Черный микрофон растопырился над нами, как насосавшийся паук. Позади
дивана, на котором мы сидели, шуршали бобины магнитофона, аккомпанируя моему
рассказу.
- Не так часто, как доктора, которые относились ко мне вовсе не как к
человеку, а скорее как к некоему существу, которое нужно подгонять,
заставлять и колоть. Я помню, однажды...
- Подожди с воспоминаниями, - сказала она, перегнулась через спинку
дивана, остановила магнитофон и отложила в сторону микрофон. - На сегодня
достаточно. Если продвигаться слишком быстро, твой рассказ утратит
эмоциональный колорит. Стремясь поведать о слишком многом, ты тонешь в
деталях. Это случается со всеми.
- Так я и думал, - сказал я.
Она была одета в милую блузку с фестончатым вырезом, на разглядывании
которого я себя и поймал. И испытал чувство сродни шоку. Нет, я не испытал
отвращения, как некогда. На самом деле ее полная, прекрасной формы грудь
волновала меня. Вероятно, мой компьютерный психиатр был прав: это и есть
цель, вполне законное желание.
Мелинда проследила направление моего взгляда. Возможно, из-за этого и
случилось все остальное - она ожидала знака, и вот теперь увидела.
Придвинулась ближе и, наклоняясь ко мне, дразняще провела кончиком языка по
приоткрытым губам, как бы желая сказать: "Как ты себя чувствуешь? Пришло ли
время? Почему ты ничего не делаешь?"
И я повиновался ее желанию. Коснулся ее губ своими, обнял обеими руками и
почувствовал, как полная грудь прижалась ко мне. И это не было
отвратительно.
Потом я провел рукой по ее ноге, ощутив тепло бедер под юбкой. Расстегнул
блузку, высвободил грудь и прикоснулся к ней губами. Минута растянулась в
час, и наслаждения в ней было заключено на сто лет.
Мелинда стояла передо мной - смуглая стройная женщина в сиянии молодости.
Мы поцеловались и ничего не говорили, потому что слова нам больше не
требовались.
Я надолго задержался возле своей машины, глядя на снег и проходящих
пешеходов и размышляя о том, что нужно снова идти в ИС-комплекс и сражаться
с Ребенком. Впервые в жизни я был с женщиной, и она оказалась богиней. Я не
почувствовал, что меня используют, совращают или надо мной насмехаются,
пребывая на верху блаженства. Наконец я очнулся от раздумий, сел в машину,
захлопнул дверцу. И сидел минут пять, прежде чем поехал.

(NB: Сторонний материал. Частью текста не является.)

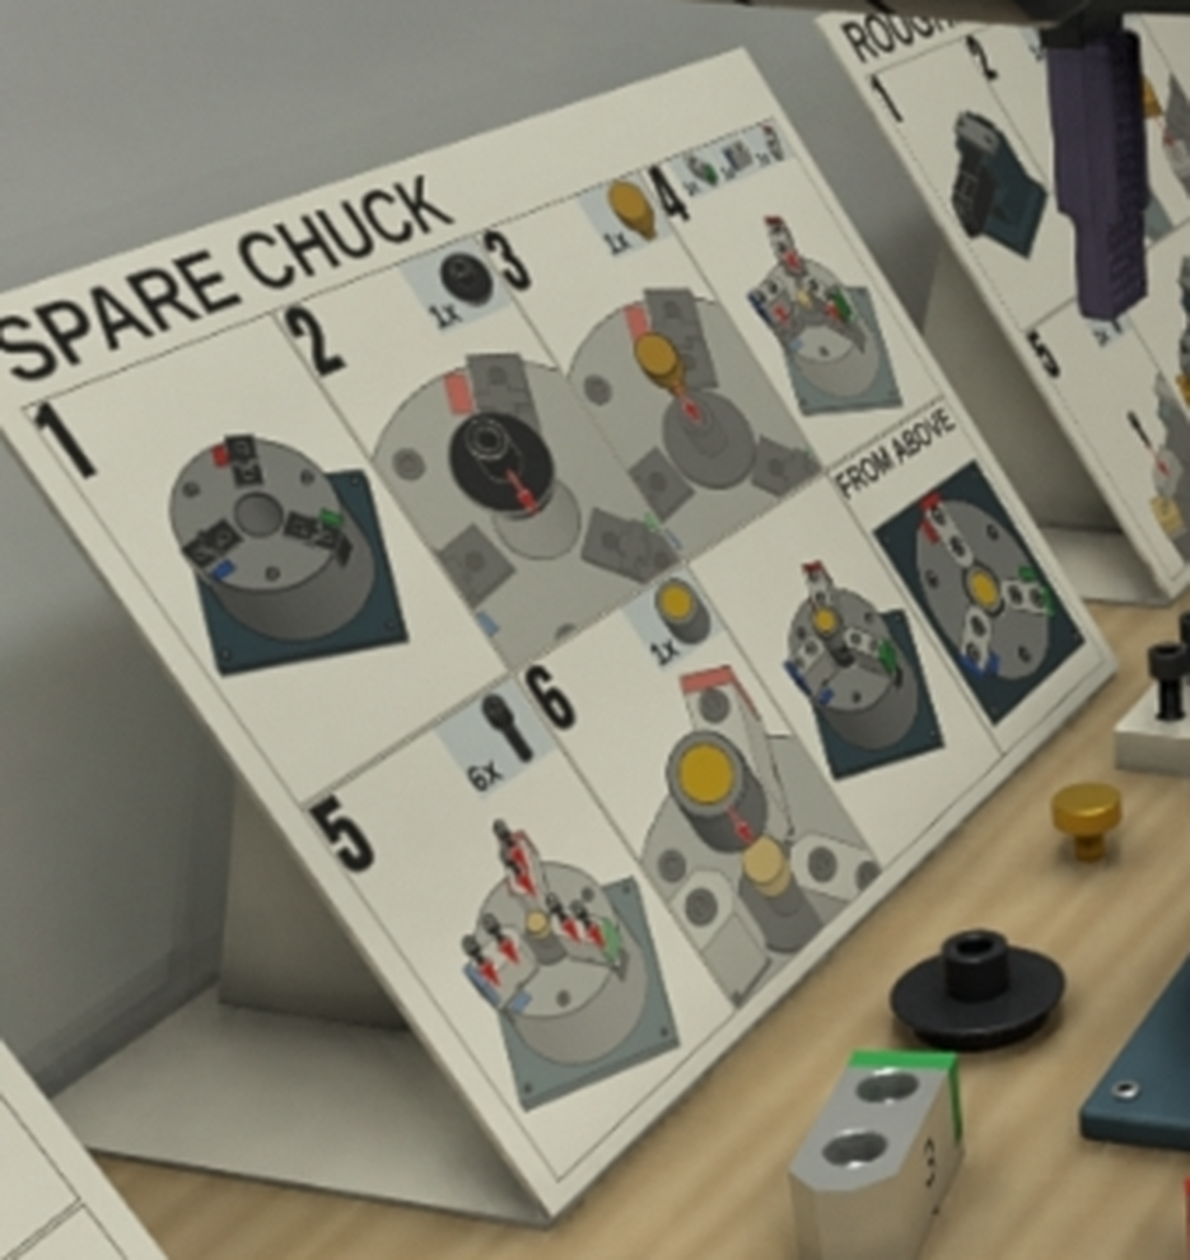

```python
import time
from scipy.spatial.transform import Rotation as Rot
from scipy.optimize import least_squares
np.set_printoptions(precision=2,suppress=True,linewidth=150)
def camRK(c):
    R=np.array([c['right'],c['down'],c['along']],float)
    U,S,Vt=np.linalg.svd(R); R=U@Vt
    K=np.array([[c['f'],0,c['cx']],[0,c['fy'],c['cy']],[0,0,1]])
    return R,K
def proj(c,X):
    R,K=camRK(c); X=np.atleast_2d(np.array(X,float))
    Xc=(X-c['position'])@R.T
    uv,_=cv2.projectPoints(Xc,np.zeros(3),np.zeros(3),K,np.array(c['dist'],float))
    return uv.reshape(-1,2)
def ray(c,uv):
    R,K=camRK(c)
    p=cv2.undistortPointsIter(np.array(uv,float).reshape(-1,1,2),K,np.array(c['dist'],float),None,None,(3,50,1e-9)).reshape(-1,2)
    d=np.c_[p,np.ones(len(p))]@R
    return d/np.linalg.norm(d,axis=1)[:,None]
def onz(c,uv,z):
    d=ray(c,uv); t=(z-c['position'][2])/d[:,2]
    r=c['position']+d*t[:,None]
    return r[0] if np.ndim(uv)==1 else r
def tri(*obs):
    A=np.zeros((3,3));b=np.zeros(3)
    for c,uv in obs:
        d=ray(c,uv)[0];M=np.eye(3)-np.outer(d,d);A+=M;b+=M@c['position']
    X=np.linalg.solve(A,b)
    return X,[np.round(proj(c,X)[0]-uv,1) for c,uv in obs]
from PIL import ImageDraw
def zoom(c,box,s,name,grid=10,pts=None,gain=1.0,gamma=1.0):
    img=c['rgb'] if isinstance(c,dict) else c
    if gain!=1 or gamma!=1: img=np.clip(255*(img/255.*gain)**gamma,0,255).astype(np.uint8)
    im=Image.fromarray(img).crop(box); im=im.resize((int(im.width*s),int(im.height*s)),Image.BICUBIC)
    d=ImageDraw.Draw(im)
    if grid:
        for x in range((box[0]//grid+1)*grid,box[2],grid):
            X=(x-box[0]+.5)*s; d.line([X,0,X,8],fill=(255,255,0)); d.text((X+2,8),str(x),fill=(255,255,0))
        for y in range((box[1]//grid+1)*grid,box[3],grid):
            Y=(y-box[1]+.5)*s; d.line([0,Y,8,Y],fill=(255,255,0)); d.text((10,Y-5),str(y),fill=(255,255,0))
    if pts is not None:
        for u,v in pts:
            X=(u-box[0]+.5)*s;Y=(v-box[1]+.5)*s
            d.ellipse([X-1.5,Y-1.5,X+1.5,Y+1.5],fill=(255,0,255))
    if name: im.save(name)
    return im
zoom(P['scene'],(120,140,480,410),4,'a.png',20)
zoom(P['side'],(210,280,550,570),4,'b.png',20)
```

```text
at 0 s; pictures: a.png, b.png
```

На моем теле еще горели ее прикосновения. На губах пылали поцелуи. Всю
дорогу до ИС...
Я влюбился. Я даже не пытался считать ее мысли - ни разу с нашей первой
встречи, а это было не в моих правилах. Мне захотелось наделить ее той же
привилегией, что и Харри, прежде чем она сделала для меня хотя бы половину
того, что сделал он, прежде чем я понял - принимает ли она меня или унижает.
Думаю, поначалу я испугался мысли, что она любит меня, а потом - что может
не любить.
Как глуп я был в тот вечер несколько недель назад, когда она впервые
увидела меня и проявила ко мне интерес - обольстительно улыбалась, как
делают все женщины. Я удрал. Не стал дожидаться, пока меня попросят показать
пару трюков, и укрылся в своем доме, воображая, будто интересуюсь ею. Дурак.
Я был тогда старше, но младше, чем сейчас.
Кучка "крикунов за мир" непонятно зачем собралась перед зданием
полицейского участка. Они разбили окна камнями. Фаланга копов выдвинулась
из-за ограды, как раз когда я проезжал мимо.
Половина демонстрантов устремилась по аллее направо, другая половина - по
улице. Они что-то распевали, хотя я не мог понять, что именно. За ними ехал
"ревунок", из его башни торчал ствол газомета, который поливал их какой-то
дрянью. Демонстранты ругали наше правительство, вражеские правительства и
все прочее заодно. Светофор мигнул, и тут я увидел, как "ревунок" проехался
по упавшей девушке, переломив ее позвоночник, словно хворостинку. Это никоим
образом не было частью стандартной процедуры разгона демонстрации. Но прежде
чем я успел подумать, что это всего лишь несчастный случай, водитель
бронированной машины наехал на паренька лет семнадцати, впечатал его в
фонарный столб и двинулся дальше.
Вспыхнул свет. Я проехал мимо, чтобы не создавать пробки.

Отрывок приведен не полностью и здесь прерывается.